Thursday, March 12, 2009

Mashups

A colleague sent me a pointer to a cool recruiting mashup from Davidson College that geo-tags comments from applicants. Click on the image below for the actual site.



[Image by screencast.com] This is a clever idea for creating authentic marketing. I've been thinking a lot lately about two items from this excellent piece from the Lawlor Group on trends for the 2009 recruiting cycle (quoted in these pages previously). The two items are
  1. Addressing the value proposition (proving that your product does what it advertises)
  2. Using authentic voices in advertising
This second item is the point of using blogs and other customer-generated content to create a sense of authenticity. Yes, you give up some control, but the payoff is that you don't depend solely on slick advertising copy that is likely to be viewed somewhat cynically.
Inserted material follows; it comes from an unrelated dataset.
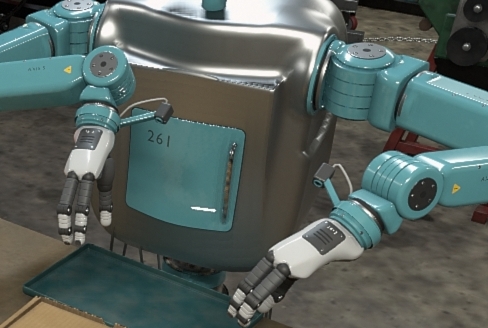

I wondered what else is out there like this, so I used delicious.com to search for keywords "highered" and "mashup". Here's a couple of the more interesting ones, quoted directly from "40+ Most Useful Mashups for College Students."
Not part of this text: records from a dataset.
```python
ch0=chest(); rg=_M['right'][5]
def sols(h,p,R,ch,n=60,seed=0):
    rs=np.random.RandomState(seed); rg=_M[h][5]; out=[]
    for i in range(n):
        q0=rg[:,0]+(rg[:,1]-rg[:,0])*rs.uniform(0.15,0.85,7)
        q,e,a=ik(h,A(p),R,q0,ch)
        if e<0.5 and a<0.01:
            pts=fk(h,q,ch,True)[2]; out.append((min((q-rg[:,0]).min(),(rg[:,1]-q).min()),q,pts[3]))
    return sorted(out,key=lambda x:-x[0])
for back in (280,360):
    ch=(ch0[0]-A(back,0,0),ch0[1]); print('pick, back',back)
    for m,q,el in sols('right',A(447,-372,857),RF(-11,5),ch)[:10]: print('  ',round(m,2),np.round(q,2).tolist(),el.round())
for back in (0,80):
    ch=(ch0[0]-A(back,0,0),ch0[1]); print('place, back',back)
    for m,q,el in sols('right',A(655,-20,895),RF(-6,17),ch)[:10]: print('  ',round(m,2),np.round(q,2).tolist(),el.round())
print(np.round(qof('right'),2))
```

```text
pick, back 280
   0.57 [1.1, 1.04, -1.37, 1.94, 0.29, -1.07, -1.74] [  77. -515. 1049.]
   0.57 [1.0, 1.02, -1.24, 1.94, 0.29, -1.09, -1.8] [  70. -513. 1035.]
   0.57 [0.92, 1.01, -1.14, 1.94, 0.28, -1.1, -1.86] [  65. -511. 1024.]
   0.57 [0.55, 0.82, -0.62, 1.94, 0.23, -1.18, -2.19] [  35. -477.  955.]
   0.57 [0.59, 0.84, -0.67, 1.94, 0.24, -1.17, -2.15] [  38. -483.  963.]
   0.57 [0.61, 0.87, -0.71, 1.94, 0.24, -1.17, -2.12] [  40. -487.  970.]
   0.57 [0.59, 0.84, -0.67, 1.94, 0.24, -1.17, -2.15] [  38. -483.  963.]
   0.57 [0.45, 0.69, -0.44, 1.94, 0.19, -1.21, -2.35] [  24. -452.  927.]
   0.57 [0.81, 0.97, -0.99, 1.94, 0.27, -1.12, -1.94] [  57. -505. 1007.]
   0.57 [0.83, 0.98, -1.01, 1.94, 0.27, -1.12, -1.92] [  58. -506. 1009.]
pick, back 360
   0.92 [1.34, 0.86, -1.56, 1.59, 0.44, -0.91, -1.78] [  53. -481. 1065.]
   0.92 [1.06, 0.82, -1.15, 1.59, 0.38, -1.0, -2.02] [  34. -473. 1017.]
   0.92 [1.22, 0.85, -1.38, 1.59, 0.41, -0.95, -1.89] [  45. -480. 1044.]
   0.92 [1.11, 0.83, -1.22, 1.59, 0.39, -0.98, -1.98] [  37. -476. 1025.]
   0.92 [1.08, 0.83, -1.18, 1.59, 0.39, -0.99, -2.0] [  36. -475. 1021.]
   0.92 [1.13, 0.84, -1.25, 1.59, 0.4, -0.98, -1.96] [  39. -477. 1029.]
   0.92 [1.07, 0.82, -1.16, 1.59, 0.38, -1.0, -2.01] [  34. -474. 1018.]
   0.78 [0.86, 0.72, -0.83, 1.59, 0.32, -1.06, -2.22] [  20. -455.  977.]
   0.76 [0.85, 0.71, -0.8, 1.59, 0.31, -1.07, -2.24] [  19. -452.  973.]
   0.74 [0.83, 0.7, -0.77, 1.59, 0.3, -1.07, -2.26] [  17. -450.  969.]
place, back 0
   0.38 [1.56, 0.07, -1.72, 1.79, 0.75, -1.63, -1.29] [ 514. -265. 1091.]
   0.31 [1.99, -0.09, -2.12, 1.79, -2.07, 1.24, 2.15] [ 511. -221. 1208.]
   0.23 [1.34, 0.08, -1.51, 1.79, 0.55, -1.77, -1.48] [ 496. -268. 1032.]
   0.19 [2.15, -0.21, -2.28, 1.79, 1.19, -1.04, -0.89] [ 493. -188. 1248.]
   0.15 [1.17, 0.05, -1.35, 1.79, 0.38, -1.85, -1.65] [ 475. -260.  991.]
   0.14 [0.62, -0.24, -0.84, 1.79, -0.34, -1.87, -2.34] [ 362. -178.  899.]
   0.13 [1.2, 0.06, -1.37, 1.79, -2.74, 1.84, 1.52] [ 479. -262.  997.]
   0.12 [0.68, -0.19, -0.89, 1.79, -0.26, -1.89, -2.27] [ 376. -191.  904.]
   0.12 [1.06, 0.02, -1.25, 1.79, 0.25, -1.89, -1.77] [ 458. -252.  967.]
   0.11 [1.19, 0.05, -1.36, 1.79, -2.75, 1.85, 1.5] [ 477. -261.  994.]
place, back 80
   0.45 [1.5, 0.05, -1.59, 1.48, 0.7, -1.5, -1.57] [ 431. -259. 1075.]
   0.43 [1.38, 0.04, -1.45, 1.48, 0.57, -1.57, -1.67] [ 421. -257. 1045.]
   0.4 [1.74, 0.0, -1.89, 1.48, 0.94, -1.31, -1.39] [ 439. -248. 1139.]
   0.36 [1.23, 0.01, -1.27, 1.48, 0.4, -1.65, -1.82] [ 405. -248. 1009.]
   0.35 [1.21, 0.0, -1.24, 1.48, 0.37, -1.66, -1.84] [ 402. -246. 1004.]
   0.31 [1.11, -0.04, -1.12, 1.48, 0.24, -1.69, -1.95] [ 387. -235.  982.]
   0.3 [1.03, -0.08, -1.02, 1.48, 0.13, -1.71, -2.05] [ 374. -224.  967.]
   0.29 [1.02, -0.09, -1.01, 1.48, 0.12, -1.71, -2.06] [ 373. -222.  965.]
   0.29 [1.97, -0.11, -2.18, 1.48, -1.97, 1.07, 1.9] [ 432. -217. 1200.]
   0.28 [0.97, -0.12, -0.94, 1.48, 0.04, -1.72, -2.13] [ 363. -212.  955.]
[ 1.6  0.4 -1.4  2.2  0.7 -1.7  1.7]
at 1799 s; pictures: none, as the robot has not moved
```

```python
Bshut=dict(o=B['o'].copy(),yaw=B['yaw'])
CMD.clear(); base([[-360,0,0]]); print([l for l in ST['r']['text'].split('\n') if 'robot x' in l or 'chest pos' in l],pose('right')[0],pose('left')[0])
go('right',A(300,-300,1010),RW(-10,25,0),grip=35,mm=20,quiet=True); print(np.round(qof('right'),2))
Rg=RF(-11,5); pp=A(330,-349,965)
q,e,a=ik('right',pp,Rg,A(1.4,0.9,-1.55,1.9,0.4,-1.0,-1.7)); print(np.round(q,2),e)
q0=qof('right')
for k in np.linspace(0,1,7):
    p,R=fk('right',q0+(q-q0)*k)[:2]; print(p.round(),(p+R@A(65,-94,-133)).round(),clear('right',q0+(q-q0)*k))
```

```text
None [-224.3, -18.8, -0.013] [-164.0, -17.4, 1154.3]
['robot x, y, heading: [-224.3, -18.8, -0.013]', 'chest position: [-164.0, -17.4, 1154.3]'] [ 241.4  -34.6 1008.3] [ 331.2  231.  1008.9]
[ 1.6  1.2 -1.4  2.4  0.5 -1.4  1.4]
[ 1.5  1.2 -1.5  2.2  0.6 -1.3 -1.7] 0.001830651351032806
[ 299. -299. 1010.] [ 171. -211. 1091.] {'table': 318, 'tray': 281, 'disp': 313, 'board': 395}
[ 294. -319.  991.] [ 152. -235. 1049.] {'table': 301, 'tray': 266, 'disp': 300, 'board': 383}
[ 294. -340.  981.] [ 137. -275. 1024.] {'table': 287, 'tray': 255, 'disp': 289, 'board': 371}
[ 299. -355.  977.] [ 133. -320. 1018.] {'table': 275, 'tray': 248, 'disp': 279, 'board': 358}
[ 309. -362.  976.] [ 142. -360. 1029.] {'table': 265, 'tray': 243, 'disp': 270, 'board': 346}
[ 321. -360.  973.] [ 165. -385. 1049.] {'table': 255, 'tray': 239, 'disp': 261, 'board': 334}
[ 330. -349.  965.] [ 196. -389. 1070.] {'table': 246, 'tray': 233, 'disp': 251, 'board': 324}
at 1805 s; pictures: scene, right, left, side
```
  1. lazylibrary: The motto of lazylibrary is practically marketed just for college students: "read less. Get more." This mashup filters out books with page counts of over 200 pages, so you can find cheaper books, get quick reference guides and more.
  2. Campus Explorer: Campus Explorer is a great mashup for high school students, students looking to transfer, and even individuals thinking about going back to school. You can search schools by location or major, view photos and video clips of different schools, and set up your own profile to save your favorite schools.
Another find is slideshare.com, which allows presentations to be shared online. And of course there's Zotero.com for researchers--a very useful Firefox plugin.

An Educause article linked from my search page caught my eye. It draws a circle around a brewing conflict with social/Web 2.0/mashup services offered by colleges:
At one point, the phrase "Net Gen meets FERPA" was coined to address the quandary faced between the "old-fashioned" way services are delivered (a way intended to protect student privacy and maintain standards, as required by the Family Educational Rights and Privacy Act) and the "new" expectations of Net Gen students for flexible, seemingly less private and open-ended e-services.
This is a problem I'm wrestling with directly now. Faculty demand better access to, for example, student records, so that advising can be more flexible. It's easy to deliver such services--even as RSS feeds or other dynamic data ripe for mashing up. How far is too far to go down this route? I don't want to find a public geo-tagged map created by some enterprising professor that lists names and GPAs, for example. That would be a clear FERPA violation.

Creating the mashups is fun.
There's an article from OUseful.Info, the blog... showing some pretty sophisticated tricks in the higher education setting. I've found some of the tools to be a bit flakey and unreliable (google docs, in particular is laggy and buggy about pushing out to the web). A dedicated development environment, for example in Perl, would be nice.